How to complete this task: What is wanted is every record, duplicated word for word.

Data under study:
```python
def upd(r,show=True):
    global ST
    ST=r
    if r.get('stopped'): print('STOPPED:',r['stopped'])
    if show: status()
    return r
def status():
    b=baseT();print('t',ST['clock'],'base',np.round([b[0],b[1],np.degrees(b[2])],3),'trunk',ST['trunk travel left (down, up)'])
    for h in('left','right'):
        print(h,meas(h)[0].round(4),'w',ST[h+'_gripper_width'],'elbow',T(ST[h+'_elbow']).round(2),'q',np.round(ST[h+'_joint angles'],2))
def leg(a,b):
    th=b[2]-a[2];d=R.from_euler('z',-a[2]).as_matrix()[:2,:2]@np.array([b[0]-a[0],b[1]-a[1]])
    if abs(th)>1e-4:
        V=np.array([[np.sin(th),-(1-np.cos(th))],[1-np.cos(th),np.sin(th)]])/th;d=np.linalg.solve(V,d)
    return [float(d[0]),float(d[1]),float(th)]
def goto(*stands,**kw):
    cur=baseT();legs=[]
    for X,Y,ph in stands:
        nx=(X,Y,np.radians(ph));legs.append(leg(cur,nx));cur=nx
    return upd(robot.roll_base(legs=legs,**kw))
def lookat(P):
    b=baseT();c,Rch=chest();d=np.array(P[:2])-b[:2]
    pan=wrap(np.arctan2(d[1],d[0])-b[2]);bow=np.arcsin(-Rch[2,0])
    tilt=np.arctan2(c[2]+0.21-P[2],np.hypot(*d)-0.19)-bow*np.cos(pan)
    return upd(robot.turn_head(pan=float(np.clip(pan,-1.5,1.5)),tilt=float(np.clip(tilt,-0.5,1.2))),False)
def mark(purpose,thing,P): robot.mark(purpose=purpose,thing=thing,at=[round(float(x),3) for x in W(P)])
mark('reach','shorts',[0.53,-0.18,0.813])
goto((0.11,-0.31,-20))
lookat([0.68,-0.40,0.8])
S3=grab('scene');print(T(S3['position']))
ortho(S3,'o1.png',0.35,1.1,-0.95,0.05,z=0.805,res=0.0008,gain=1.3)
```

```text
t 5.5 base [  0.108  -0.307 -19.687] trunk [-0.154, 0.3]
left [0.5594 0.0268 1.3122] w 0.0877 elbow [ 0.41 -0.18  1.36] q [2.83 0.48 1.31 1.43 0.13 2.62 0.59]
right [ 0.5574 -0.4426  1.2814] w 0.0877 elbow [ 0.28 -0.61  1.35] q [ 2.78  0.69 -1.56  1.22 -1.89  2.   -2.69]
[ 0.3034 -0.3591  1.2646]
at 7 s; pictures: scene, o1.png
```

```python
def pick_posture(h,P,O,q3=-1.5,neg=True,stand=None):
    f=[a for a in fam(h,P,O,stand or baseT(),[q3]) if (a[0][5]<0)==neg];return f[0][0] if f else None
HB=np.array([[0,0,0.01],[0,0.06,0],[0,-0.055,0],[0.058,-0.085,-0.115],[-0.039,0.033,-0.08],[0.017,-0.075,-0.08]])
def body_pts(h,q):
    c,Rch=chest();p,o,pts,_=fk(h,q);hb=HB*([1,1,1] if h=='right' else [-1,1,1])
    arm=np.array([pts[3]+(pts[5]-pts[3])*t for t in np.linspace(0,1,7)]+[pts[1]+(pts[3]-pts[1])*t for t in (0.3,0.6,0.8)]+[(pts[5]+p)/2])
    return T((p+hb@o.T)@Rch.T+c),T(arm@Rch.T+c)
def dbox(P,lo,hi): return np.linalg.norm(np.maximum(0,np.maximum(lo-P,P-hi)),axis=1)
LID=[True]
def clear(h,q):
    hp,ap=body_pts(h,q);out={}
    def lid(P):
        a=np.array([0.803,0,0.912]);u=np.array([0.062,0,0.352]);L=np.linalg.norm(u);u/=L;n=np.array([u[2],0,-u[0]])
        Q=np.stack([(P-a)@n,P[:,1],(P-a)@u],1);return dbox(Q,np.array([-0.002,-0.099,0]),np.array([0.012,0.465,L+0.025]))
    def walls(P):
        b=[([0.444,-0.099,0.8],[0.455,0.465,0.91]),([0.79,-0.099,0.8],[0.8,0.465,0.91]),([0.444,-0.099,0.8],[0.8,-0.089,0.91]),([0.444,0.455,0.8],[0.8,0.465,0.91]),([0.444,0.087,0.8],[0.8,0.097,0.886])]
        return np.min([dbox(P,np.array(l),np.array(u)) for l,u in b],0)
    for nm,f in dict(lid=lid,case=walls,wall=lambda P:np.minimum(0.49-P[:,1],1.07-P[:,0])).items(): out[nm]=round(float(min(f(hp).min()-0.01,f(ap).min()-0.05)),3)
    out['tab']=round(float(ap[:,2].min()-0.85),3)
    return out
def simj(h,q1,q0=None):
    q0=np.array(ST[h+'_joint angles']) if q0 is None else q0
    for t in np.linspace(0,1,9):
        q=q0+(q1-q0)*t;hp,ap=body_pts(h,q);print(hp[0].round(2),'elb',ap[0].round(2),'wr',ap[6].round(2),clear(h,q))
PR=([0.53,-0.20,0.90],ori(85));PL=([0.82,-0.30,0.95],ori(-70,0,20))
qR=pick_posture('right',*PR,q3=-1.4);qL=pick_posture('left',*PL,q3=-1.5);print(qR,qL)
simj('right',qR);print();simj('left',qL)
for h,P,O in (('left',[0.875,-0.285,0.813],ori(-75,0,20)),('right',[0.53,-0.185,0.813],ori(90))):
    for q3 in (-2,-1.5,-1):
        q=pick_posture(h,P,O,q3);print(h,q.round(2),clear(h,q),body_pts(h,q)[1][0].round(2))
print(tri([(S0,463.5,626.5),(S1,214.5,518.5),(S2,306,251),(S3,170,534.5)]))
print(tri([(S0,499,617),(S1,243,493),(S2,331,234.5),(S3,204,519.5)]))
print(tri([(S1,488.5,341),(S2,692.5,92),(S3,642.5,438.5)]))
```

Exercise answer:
```python
def upd(r,show=True):
    global ST
    ST=r
    if r.get('stopped'): print('STOPPED:',r['stopped'])
    if show: status()
    return r
def status():
    b=baseT();print('t',ST['clock'],'base',np.round([b[0],b[1],np.degrees(b[2])],3),'trunk',ST['trunk travel left (down, up)'])
    for h in('left','right'):
        print(h,meas(h)[0].round(4),'w',ST[h+'_gripper_width'],'elbow',T(ST[h+'_elbow']).round(2),'q',np.round(ST[h+'_joint angles'],2))
def leg(a,b):
    th=b[2]-a[2];d=R.from_euler('z',-a[2]).as_matrix()[:2,:2]@np.array([b[0]-a[0],b[1]-a[1]])
    if abs(th)>1e-4:
        V=np.array([[np.sin(th),-(1-np.cos(th))],[1-np.cos(th),np.sin(th)]])/th;d=np.linalg.solve(V,d)
    return [float(d[0]),float(d[1]),float(th)]
def goto(*stands,**kw):
    cur=baseT();legs=[]
    for X,Y,ph in stands:
        nx=(X,Y,np.radians(ph));legs.append(leg(cur,nx));cur=nx
    return upd(robot.roll_base(legs=legs,**kw))
def lookat(P):
    b=baseT();c,Rch=chest();d=np.array(P[:2])-b[:2]
    pan=wrap(np.arctan2(d[1],d[0])-b[2]);bow=np.arcsin(-Rch[2,0])
    tilt=np.arctan2(c[2]+0.21-P[2],np.hypot(*d)-0.19)-bow*np.cos(pan)
    return upd(robot.turn_head(pan=float(np.clip(pan,-1.5,1.5)),tilt=float(np.clip(tilt,-0.5,1.2))),False)
def mark(purpose,thing,P): robot.mark(purpose=purpose,thing=thing,at=[round(float(x),3) for x in W(P)])
mark('reach','shorts',[0.53,-0.18,0.813])
goto((0.11,-0.31,-20))
lookat([0.68,-0.40,0.8])
S3=grab('scene');print(T(S3['position']))
ortho(S3,'o1.png',0.35,1.1,-0.95,0.05,z=0.805,res=0.0008,gain=1.3)
```

```text
t 5.5 base [  0.108  -0.307 -19.687] trunk [-0.154, 0.3]
left [0.5594 0.0268 1.3122] w 0.0877 elbow [ 0.41 -0.18  1.36] q [2.83 0.48 1.31 1.43 0.13 2.62 0.59]
right [ 0.5574 -0.4426  1.2814] w 0.0877 elbow [ 0.28 -0.61  1.35] q [ 2.78  0.69 -1.56  1.22 -1.89  2.   -2.69]
[ 0.3034 -0.3591  1.2646]
at 7 s; pictures: scene, o1.png
```

```python
def pick_posture(h,P,O,q3=-1.5,neg=True,stand=None):
    f=[a for a in fam(h,P,O,stand or baseT(),[q3]) if (a[0][5]<0)==neg];return f[0][0] if f else None
HB=np.array([[0,0,0.01],[0,0.06,0],[0,-0.055,0],[0.058,-0.085,-0.115],[-0.039,0.033,-0.08],[0.017,-0.075,-0.08]])
def body_pts(h,q):
    c,Rch=chest();p,o,pts,_=fk(h,q);hb=HB*([1,1,1] if h=='right' else [-1,1,1])
    arm=np.array([pts[3]+(pts[5]-pts[3])*t for t in np.linspace(0,1,7)]+[pts[1]+(pts[3]-pts[1])*t for t in (0.3,0.6,0.8)]+[(pts[5]+p)/2])
    return T((p+hb@o.T)@Rch.T+c),T(arm@Rch.T+c)
def dbox(P,lo,hi): return np.linalg.norm(np.maximum(0,np.maximum(lo-P,P-hi)),axis=1)
LID=[True]
def clear(h,q):
    hp,ap=body_pts(h,q);out={}
    def lid(P):
        a=np.array([0.803,0,0.912]);u=np.array([0.062,0,0.352]);L=np.linalg.norm(u);u/=L;n=np.array([u[2],0,-u[0]])
        Q=np.stack([(P-a)@n,P[:,1],(P-a)@u],1);return dbox(Q,np.array([-0.002,-0.099,0]),np.array([0.012,0.465,L+0.025]))
    def walls(P):
        b=[([0.444,-0.099,0.8],[0.455,0.465,0.91]),([0.79,-0.099,0.8],[0.8,0.465,0.91]),([0.444,-0.099,0.8],[0.8,-0.089,0.91]),([0.444,0.455,0.8],[0.8,0.465,0.91]),([0.444,0.087,0.8],[0.8,0.097,0.886])]
        return np.min([dbox(P,np.array(l),np.array(u)) for l,u in b],0)
    for nm,f in dict(lid=lid,case=walls,wall=lambda P:np.minimum(0.49-P[:,1],1.07-P[:,0])).items(): out[nm]=round(float(min(f(hp).min()-0.01,f(ap).min()-0.05)),3)
    out['tab']=round(float(ap[:,2].min()-0.85),3)
    return out
def simj(h,q1,q0=None):
    q0=np.array(ST[h+'_joint angles']) if q0 is None else q0
    for t in np.linspace(0,1,9):
        q=q0+(q1-q0)*t;hp,ap=body_pts(h,q);print(hp[0].round(2),'elb',ap[0].round(2),'wr',ap[6].round(2),clear(h,q))
PR=([0.53,-0.20,0.90],ori(85));PL=([0.82,-0.30,0.95],ori(-70,0,20))
qR=pick_posture('right',*PR,q3=-1.4);qL=pick_posture('left',*PL,q3=-1.5);print(qR,qL)
simj('right',qR);print();simj('left',qL)
for h,P,O in (('left',[0.875,-0.285,0.813],ori(-75,0,20)),('right',[0.53,-0.185,0.813],ori(90))):
    for q3 in (-2,-1.5,-1):
        q=pick_posture(h,P,O,q3);print(h,q.round(2),clear(h,q),body_pts(h,q)[1][0].round(2))
print(tri([(S0,463.5,626.5),(S1,214.5,518.5),(S2,306,251),(S3,170,534.5)]))
print(tri([(S0,499,617),(S1,243,493),(S2,331,234.5),(S3,204,519.5)]))
print(tri([(S1,488.5,341),(S2,692.5,92),(S3,642.5,438.5)]))
```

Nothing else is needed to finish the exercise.